Unlike some previous years, including last year's controversial Clint Eastwood commercial, Sunday's Super Bowl made it through halftime without controversy. And having watched an imaginative Beyonce show and an inspirational Chrysler tribute to the armed forces, America sat down for the final 30 minutes of football... only for the game to be disrupted by a sudden power outage.
The outage did much more than turn off half the stadium's lights and cause a 34 minutes delay. It also provided for a dramatic shift in game's momentum.
After dominating the San Francisco 49ers and cruising to a comfortable 22 point lead -- an historically insurmountable Super Bowl gap -- the Baltimore Ravens dramatically lost momentum and control of the game.

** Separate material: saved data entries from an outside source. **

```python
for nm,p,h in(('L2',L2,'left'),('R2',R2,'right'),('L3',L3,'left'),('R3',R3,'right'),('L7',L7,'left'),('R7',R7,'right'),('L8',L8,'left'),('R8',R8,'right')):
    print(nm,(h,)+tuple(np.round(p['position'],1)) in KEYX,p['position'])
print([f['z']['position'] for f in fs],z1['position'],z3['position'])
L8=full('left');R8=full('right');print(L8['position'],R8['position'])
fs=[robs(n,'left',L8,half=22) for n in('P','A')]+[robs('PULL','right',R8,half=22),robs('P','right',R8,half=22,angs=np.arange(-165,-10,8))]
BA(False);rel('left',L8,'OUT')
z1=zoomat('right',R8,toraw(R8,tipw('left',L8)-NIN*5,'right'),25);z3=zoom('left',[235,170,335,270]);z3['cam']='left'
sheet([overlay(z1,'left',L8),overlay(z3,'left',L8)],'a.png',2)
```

They gave up a quick 17 straight points. They even allowed the 49ers to get within 2 points. And, with less than 2 minutes to go, they were on the verge of losing the game.
Unfortunately, this sequence -- of positive momentum, a sudden negative shock, and a subsequent sapping of growth energy -- has been a too-familiar one for the U.S. economy in recent years. Indeed, many economists feel that the U.S. still faces such a risk today.
Gradual job creation and a recovering housing sector are contributing to steady economic healing and providing for a better tone and momentum. But the improvements are not yet strong enough for a definitive breakout from years of unusually sluggish growth, persistently high unemployment and increasing income and wealth inequalities.
It is important for the economy to gain stronger economic momentum; and, therefore, it is critical that Congress avoid causing a partial power outage.
To minimize a potential spoiler role, Congress needs to find a way to overcome its rolling fiscal crises. By doing so, it would also be in a much better position to cooperate with the Administration to increase jobs, to improve infrastructure and education, and to address housing finance problems.
What about the game? Well, the Ravens did manage to just -- and I mean just -- hang on. And by winning the Super Bowl in a dramatic fashion, they also avoided going down in history as owners of the biggest Super Bowl collapse of all time (the record for the biggest blown lead remains at 10 points).
Given its incredible innovation and entrepreneurship, the U.S. economy could also eventually overcome another sudden power outage caused by Congress. But rather than create unnecessary damage and tensions, wouldn't it be better form Congress to pivot from disruptor to enabler?